Этой ночью лёг снег, и подморозило – зима тайно прокралась в город и теперь окапывалась на занятой высоте. На улицах было почти светло. Ночные огни отражались в снегу, схваченные инеем ограды сверкали. Небо утратило осеннюю бескомпромиссную черноту и укрылось рыхлыми сероватыми тучами.
Я оказался на Английской набережной. Здесь всё было приглушённо и плоско, пропитано классической зимою – бумажная белизна тротуара и парапетов, чёрная отяжелевшая Нева, теряющийся в сумраке Васильевский остров. Я полез в карман за перчатками – и обнаружил ещё один привет из недавнего прошлого – обручальное кольцо. Кольцо я носил только при ней, а в остальное время прятал подальше с глаз своих. Я не стал заморачиваться с приговором, и кольцо полетело в реку.
А я остался. Таким, каким был всегда и предпочитаю оставаться и дальше. И растерялся на секунду, будто посмотрев на себя с проплывающего в десяти метрах от берега катера. Чуть было не соскочив с рельсов на стрелке, я ещё не отдышался от испуга, но уже принимал это снисхождение свыше как должное и готов был гнать дальше.
Если всё это, конечно, не было последним предупреждением.
Часть вторая. Зима
Подруга милая, кабак всё тот же;
Всё та же дрянь красуется на стенах…
(И.А. Бродский)
Глава 2
– Прессингуй его! Давай!!! Закрыли!!!!!! Ломай его, ломай!!! Выноси!!!!!!!!!!!!!
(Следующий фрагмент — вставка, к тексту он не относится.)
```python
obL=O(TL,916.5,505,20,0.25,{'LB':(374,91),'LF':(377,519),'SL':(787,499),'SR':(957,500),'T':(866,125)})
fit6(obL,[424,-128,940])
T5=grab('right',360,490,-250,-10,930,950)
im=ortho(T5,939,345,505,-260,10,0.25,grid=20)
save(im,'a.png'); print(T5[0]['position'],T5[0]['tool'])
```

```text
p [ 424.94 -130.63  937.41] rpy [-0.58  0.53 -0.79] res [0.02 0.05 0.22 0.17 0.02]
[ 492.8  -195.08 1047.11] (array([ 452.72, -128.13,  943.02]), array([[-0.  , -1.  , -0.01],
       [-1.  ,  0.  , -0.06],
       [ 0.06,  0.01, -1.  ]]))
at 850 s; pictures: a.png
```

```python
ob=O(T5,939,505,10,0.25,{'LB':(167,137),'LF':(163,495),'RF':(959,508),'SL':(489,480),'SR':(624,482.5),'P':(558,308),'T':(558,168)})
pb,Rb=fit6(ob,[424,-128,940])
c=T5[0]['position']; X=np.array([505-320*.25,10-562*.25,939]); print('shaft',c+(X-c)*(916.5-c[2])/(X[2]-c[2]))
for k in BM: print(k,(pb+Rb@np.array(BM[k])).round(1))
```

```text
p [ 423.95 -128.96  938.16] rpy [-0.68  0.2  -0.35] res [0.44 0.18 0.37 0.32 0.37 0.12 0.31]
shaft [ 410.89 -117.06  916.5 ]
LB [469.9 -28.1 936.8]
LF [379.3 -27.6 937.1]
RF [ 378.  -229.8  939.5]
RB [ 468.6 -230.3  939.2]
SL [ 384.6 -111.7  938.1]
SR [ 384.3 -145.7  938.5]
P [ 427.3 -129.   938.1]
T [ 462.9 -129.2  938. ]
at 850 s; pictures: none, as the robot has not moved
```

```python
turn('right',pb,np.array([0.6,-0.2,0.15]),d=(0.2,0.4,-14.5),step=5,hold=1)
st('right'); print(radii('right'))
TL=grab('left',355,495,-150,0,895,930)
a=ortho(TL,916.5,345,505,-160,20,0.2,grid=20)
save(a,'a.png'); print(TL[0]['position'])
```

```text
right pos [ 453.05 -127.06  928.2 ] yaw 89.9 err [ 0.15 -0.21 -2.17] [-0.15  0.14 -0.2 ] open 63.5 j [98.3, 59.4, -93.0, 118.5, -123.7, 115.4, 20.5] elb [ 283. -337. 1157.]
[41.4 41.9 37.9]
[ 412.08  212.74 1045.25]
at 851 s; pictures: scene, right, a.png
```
Мы бьёмся с «Порту». Нет, не так – мы отбиваемся от «Порту» уже полтора тайма, не разу за это время не ударив по воротам, практически не появляясь на чужой половине поля, где уснул голкипер хозяев. Стадион «Драгау» свистит – у них какие-то счёты с Данни. Португезы смотрят игру сидя на местах, только им часто приходится вскакивать на ноги всей трибуной. Бестолку. Мы стоим. Стоим. Мы выстоим… стоп, не думай о результате. Не думай о цене этого матча. Ни о чём вообще не думай! Тогда ничего и не произойдёт. Все футбольные беды начинаются после сакраментальной фразы комментатора «Счёт, наверное, уже не изменится».
Чтобы выйти в плей-офф Лиги Чемпионов нам достаточно ничьей, и мы её держим. Игра жуткая – в деле настоящее итальянское «катеначчо», которое наш тренер якобы не любит, но сегодня явно решил попробовать.
Наша защита раз за разом выносит мяч к центру поля, но он далеко не уходит и тут же прилетает обратно в нашу штрафную со следующей атакой. Сейчас ударит!
– Слава! – ору я вратарю.
– …Богу! – выдохнул рядом Данька. Мы обменялись бессмысленными взглядами и снова уставились в экран.